The open-access toolkit, which came from a partnership between DiMe, Anthem, Biogen, Eli Lilly, Evidation, Janssen, Merck, Pfizer and Savvy Co-op, gives payers a road map for including digital endpoints in reimbursement for new drugs. Dubbed the 3Ps toolkit, it has specific recommendations for pharma and payers, as well as information for patients and patient groups. 

"An endpoint more traditionally is a very clearly defined and pre-specified performance metric that you expect to see as a result of a clinical trial in order to say that the trial was successful," Jennifer Goldsack, CEO of DiMe, told MobiHealthNews.

Goldsack gave the example of a heart failure patients, where the measure may be hospitalizations or time to death. There are many types of endpoints, she said, including blood tests, self-reported data and imaging.

"And then, obviously in the digital era, we've got all of these sensor-generated measures that are able to measure things that we've never been able to measure before. They're able to measure existing outcomes of interest with much lower burden, with much higher resolution.

"There's no doubt that digital endpoints offer extraordinary opportunities to more efficiently develop therapies that actually matter to patients," Goldsack said. 

Digital endpoints include sensor-generated information, which can come from a range of sources that include smartwatches, phones, bed mats, connected scales and even smart contact lenses.
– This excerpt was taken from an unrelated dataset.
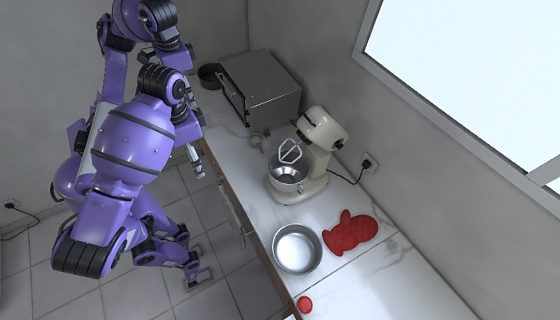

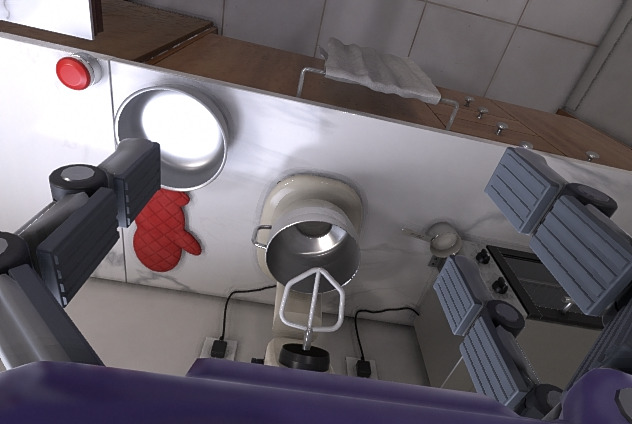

This new toolkit also includes a glossary of terms, a quick-start guide to drug reimbursement in the U.S. and Europe, and information about opportunities and challenges in implementing the technologies.

"It really was a sort of high-powered, multidisciplinary group of very thoughtful experts at the leading edge of this field saying we believe in the use of digital endpoints. We need to make sure that if we are using them, we aren't going to risk any delays or any inefficiencies in bringing new therapies developed using digital endpoints to market," Goldsack said. 

WHY IT MATTERS 

The use of digital endpoints in research is growing quickly. In fact, last month the FDA issued a draft guidance on using digital health data in clinical trials. This new initiative is focused on propelling the conversation on adoption. 

"We thought a lot, as an industry, about the use of these sorts of digital-measurement products, these digital sensors, digital endpoints for drug development. We spent years as an industry thinking about regulatory acceptance of these new measures of the data and the evidence they generate," Goldsack said. "To date, we've thought very little about payer and health-technology-assessment organization acceptance."

THE LARGER TREND

This isn't the first time that DiMe has dipped into the digital-endpoints game. In November, the company announced that it is teaming up with pharma giants AbbVie, Janssen Research and Development, Novartis, Pfizer and UCB to make nocturnal scratch an endpoint for atopic dermatitis. 

ON THE RECORD 

"By launching these new recommendations and resources, we are the first to recognize and address the need to ensure that evidence from digital endpoints is developed in a way that is acceptable to payers as well as regulators," Goldsack said in a statement.

"We applaud the forward-looking vision of our partners in this project and are proud to make these resources available in advance of any delays in making effective new treatments available to the patients who need them."